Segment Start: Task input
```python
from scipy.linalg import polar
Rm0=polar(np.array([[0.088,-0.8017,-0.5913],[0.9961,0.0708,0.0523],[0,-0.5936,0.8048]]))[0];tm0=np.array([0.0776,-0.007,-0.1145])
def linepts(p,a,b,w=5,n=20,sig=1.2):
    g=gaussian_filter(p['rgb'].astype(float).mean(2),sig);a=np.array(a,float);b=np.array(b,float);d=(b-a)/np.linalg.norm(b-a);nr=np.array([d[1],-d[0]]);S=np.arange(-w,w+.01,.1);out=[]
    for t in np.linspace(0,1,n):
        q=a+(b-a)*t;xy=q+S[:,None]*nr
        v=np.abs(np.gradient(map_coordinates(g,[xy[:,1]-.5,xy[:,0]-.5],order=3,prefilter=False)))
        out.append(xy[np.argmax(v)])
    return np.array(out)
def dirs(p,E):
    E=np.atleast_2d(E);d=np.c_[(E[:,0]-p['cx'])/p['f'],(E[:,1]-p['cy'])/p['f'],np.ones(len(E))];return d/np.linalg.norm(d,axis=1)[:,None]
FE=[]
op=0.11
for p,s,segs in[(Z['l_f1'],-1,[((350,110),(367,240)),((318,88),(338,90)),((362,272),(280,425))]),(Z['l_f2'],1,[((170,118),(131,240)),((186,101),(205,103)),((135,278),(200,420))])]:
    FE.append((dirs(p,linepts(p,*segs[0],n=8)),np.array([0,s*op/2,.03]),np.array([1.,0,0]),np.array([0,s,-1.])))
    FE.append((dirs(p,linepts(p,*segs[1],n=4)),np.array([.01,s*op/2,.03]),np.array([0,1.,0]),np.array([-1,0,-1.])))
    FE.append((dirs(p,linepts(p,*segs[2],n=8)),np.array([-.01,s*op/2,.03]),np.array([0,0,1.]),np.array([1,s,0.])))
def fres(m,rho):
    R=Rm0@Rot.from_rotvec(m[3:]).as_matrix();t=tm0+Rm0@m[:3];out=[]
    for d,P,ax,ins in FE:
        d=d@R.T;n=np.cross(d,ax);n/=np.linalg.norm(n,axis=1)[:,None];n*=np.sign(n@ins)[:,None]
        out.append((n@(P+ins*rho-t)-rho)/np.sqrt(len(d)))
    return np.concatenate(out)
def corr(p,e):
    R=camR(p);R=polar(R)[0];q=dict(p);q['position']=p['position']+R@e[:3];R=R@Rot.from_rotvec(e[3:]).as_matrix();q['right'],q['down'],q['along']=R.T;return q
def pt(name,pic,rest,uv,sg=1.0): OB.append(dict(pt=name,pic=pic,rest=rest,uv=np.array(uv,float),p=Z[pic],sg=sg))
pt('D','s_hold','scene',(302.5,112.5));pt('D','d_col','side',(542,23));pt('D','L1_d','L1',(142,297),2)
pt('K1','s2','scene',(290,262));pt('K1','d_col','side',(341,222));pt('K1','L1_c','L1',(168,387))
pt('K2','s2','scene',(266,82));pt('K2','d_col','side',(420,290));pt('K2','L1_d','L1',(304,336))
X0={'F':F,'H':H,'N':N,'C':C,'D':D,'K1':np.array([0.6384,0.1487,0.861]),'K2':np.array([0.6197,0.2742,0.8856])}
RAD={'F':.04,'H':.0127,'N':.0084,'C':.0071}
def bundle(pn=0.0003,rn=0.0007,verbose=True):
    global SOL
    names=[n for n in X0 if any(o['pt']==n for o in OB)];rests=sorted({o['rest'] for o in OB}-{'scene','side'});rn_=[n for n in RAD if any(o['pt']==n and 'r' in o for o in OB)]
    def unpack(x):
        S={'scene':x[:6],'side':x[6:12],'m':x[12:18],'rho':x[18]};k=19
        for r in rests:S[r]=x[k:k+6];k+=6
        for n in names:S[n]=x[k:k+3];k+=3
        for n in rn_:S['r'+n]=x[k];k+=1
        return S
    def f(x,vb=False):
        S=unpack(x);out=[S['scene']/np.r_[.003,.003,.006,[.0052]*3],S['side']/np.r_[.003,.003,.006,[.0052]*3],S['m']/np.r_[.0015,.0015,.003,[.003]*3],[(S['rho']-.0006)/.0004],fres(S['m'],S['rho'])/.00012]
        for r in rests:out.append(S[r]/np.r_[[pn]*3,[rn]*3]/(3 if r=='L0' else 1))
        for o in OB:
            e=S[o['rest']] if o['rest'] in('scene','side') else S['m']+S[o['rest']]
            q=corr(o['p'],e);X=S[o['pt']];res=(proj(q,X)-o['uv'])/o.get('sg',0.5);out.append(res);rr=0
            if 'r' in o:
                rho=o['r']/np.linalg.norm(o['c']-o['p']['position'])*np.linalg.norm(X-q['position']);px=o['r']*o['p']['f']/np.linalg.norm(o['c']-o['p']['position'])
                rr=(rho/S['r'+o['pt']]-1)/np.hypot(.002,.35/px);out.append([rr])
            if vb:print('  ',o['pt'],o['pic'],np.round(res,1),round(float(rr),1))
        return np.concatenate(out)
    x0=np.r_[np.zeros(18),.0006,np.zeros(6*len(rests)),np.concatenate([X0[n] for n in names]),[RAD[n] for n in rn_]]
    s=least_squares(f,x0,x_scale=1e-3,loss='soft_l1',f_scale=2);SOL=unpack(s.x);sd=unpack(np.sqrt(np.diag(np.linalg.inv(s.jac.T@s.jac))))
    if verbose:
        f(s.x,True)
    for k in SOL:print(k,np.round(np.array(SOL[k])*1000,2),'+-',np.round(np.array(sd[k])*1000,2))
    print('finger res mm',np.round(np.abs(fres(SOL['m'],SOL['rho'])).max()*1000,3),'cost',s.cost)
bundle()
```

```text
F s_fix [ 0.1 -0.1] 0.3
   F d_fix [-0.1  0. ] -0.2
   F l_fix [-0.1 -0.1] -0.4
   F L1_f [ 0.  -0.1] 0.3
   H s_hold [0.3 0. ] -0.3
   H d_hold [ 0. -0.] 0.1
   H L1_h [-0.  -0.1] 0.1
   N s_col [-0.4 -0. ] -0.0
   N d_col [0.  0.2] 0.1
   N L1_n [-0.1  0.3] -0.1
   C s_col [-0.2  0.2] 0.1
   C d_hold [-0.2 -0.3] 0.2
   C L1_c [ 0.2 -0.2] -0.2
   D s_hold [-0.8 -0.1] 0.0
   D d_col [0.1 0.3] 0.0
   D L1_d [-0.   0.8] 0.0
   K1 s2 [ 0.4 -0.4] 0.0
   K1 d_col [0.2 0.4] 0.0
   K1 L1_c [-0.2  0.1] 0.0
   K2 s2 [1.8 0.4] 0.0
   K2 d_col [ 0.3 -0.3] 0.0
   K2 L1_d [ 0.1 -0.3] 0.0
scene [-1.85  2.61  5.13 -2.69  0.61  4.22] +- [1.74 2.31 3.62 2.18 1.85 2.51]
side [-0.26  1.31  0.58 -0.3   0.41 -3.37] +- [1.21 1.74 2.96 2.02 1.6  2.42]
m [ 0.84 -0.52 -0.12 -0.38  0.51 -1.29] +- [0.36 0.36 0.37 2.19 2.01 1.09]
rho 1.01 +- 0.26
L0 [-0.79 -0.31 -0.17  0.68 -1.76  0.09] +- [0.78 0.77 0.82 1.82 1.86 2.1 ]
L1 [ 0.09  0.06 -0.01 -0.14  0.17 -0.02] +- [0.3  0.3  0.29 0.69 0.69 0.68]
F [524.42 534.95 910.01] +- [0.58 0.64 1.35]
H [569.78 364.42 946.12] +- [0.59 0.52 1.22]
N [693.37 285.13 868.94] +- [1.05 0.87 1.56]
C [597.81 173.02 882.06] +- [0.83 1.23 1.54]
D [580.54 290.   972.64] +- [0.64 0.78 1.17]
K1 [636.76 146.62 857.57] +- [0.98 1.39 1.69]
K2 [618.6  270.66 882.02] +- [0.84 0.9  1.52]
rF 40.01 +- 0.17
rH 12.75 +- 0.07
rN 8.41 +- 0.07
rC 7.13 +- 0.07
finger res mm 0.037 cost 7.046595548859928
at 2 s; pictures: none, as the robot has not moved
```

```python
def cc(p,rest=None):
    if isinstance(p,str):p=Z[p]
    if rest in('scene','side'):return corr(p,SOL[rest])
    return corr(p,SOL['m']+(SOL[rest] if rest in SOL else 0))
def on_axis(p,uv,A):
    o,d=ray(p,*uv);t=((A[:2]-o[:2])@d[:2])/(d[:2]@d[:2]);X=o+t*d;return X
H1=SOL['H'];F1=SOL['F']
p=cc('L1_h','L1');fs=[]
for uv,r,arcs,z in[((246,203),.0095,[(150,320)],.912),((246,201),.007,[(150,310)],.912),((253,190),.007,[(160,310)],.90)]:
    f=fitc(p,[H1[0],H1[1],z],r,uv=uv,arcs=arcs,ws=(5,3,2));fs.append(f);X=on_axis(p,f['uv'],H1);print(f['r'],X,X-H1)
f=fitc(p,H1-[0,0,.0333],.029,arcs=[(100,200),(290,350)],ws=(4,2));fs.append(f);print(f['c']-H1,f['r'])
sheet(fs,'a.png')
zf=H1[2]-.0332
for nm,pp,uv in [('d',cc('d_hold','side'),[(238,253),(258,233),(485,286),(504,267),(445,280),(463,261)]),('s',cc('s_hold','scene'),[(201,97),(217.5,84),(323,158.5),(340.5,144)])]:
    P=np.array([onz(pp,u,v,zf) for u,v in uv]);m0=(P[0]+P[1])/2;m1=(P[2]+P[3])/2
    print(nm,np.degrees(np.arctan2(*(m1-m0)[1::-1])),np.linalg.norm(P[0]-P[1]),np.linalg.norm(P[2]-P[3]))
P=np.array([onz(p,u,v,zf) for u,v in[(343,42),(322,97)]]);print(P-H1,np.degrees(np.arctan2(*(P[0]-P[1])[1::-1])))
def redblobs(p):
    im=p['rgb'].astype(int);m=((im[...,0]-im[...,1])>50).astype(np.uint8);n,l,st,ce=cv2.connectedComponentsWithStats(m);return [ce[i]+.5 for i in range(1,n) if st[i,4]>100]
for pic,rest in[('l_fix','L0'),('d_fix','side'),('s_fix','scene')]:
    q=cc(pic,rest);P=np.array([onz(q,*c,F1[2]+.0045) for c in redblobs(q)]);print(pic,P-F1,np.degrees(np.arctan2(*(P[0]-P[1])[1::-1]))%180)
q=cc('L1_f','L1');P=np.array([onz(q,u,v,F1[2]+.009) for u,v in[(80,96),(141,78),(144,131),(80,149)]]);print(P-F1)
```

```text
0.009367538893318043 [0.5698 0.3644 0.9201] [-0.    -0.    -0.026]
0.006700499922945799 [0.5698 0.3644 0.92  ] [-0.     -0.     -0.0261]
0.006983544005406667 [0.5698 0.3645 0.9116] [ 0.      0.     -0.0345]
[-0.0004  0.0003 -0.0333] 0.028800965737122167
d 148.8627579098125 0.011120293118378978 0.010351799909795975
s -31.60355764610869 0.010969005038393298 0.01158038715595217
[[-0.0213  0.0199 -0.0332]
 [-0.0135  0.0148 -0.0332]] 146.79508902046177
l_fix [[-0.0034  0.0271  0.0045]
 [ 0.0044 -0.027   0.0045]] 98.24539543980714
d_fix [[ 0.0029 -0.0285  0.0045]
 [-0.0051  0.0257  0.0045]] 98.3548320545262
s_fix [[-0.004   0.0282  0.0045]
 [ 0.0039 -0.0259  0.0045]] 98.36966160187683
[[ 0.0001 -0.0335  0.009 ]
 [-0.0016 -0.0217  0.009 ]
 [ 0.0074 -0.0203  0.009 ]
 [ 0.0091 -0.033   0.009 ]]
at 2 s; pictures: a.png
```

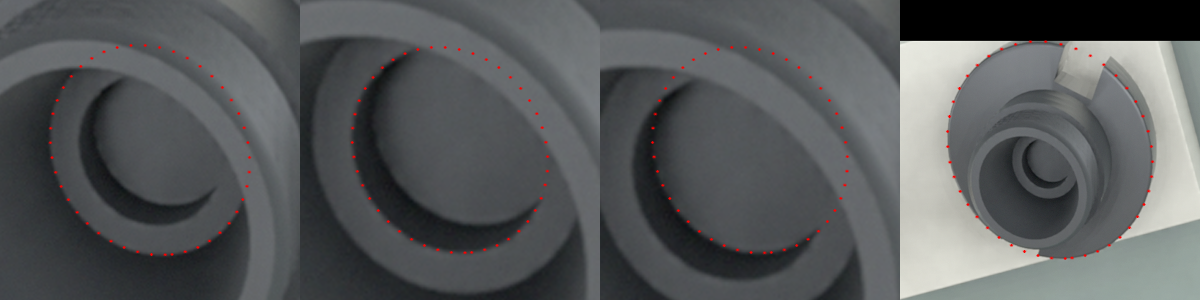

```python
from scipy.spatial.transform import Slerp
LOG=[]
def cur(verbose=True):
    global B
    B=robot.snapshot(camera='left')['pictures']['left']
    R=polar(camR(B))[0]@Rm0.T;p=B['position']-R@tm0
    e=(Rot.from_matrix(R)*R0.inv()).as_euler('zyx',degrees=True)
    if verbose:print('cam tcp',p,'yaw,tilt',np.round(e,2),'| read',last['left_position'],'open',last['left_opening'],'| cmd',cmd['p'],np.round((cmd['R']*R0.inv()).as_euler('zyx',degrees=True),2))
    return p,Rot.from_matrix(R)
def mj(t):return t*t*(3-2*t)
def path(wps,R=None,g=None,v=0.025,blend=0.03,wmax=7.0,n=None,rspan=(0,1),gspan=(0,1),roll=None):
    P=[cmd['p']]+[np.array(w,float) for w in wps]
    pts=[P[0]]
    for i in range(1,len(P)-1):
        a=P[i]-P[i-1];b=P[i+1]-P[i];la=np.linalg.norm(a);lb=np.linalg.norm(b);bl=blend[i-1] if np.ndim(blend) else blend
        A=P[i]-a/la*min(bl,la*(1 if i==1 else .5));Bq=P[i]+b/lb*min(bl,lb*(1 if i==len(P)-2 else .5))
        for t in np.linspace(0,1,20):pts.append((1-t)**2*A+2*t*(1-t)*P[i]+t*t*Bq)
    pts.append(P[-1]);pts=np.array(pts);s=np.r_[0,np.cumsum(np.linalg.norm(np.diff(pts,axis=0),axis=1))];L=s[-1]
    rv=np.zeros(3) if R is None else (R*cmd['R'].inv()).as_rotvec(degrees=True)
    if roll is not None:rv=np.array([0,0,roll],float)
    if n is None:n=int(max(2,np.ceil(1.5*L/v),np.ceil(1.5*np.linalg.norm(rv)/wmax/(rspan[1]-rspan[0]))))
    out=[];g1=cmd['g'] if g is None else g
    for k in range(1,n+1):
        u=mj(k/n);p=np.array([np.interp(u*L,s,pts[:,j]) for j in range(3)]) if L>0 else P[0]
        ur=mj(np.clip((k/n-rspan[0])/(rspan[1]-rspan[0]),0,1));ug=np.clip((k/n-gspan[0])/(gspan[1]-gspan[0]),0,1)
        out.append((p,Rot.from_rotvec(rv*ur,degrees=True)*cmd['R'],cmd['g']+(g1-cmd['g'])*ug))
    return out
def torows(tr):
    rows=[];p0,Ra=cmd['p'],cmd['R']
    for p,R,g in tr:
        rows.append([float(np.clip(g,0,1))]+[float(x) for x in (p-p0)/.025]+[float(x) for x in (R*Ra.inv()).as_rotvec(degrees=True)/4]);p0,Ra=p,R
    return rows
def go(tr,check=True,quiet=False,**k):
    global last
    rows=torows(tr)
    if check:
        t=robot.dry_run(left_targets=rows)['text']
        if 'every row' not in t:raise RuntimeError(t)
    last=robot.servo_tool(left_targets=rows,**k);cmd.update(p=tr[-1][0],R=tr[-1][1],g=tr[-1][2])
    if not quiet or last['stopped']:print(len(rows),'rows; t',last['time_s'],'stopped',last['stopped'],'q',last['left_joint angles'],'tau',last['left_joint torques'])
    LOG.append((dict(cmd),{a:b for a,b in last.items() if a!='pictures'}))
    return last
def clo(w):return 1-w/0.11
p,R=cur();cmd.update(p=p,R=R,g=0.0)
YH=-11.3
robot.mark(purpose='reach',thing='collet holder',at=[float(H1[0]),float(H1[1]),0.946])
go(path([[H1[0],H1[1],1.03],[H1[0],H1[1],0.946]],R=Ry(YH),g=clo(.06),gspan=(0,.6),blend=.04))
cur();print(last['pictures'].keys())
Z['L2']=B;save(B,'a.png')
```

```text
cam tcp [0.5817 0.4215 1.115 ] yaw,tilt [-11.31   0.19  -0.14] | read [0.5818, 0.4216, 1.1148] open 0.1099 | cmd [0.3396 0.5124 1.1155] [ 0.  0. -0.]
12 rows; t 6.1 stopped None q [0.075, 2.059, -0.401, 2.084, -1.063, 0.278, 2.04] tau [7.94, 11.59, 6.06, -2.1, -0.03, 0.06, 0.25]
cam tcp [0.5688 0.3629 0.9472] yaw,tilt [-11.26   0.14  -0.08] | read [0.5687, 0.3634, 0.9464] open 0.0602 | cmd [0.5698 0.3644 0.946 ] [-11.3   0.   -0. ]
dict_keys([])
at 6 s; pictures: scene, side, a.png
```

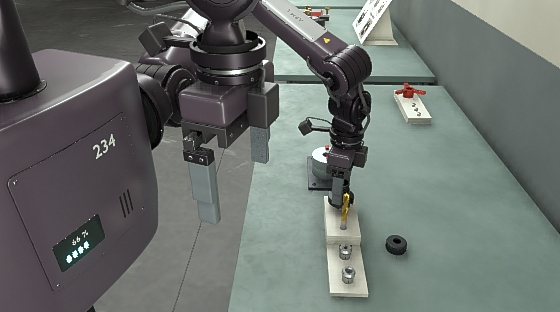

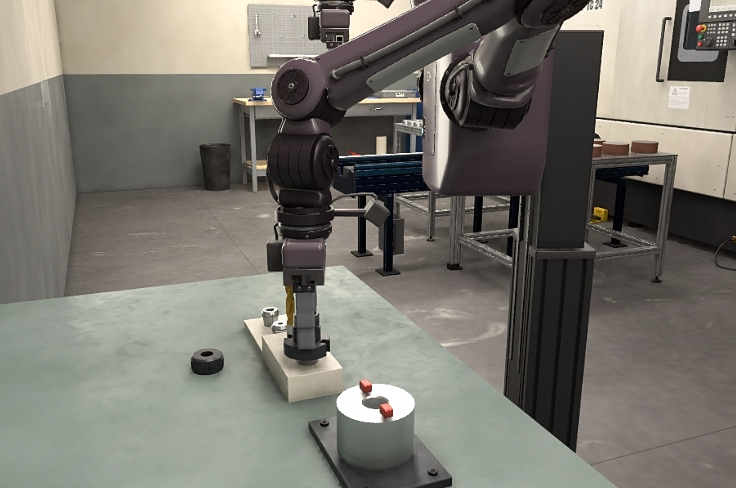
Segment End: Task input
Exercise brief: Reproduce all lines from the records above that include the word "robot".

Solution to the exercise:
at 2 s; pictures: none, as the robot has not moved
    B=robot.snapshot(camera='left')['pictures']['left']
        t=robot.dry_run(left_targets=rows)['text']
    last=robot.servo_tool(left_targets=rows,**k);cmd.update(p=tr[-1][0],R=tr[-1][1],g=tr[-1][2])
robot.mark(purpose='reach',thing='collet holder',at=[float(H1[0]),float(H1[1]),0.946])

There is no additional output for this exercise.